В ответ Келси лишь повыше вздернула подбородок. Для нее это был единственный способ защититься.
— Ты мог бы сам сказать мне, как обстоит дело.
— А ты бы мне поверила?
— Нет! — Келси снова воспламенилась и в ярости отвернулась от него. — Но ты все равно мог бы попытаться… Ты должен был понять, каково это — думать так, как я думала, и… и…
— И?..
— Оказаться в твоих объятьях! — Келси буквально выплюнула эти слова, снова повернувшись к нему лицом. — Я не буду отрицать это — я сама бросилась к тебе на шею. Я не думала… не могла ни о чем думать. Здесь, конечно, нечем гордиться, но я не стану притворяться, будто во всем виноват только ты. В конце концов, у меня есть свои собственные желания, побуждения и — черт возьми! — я не какая-нибудь ледышка!
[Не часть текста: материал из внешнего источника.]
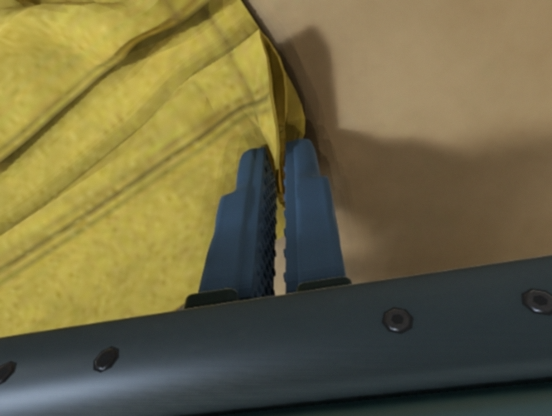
Гейб затруднялся сказать, что поразило его боль-ше: неожиданный пыл, с которым она произнесла эти последние слова, или же слезы, заблестевшие в ее глазах.
— В этом меня убеждать не надо, — сказал он негромко. — Но почему тебе вздумалось убеждать в этом себя?
Сбитая с толку, Келси с трудом справилась со слезами.
— Дело не в этом, — пояснила она. — Дело в том, что я совершила большую ошибку. Я сказала тебе слова, которых ты не заслуживал, и я об этом сожалею. — Она запустила в волосы пальцы обеих рук и, слегка приподняв, снова опустила. — Господи, Гейб, я думала, что накануне вечером ты был в комнате Наоми. Я слышала…
— Моисей? — закончил за нее Гейб. Келси со вздохом закрыла глаза.
— Дурак всегда узнаёт обо всем последним. Я думала, что это ты, и мысль о том, что после нее ты перейдешь ко мне… что я позволю тебе… — Она снова не договорила. — Извини меня.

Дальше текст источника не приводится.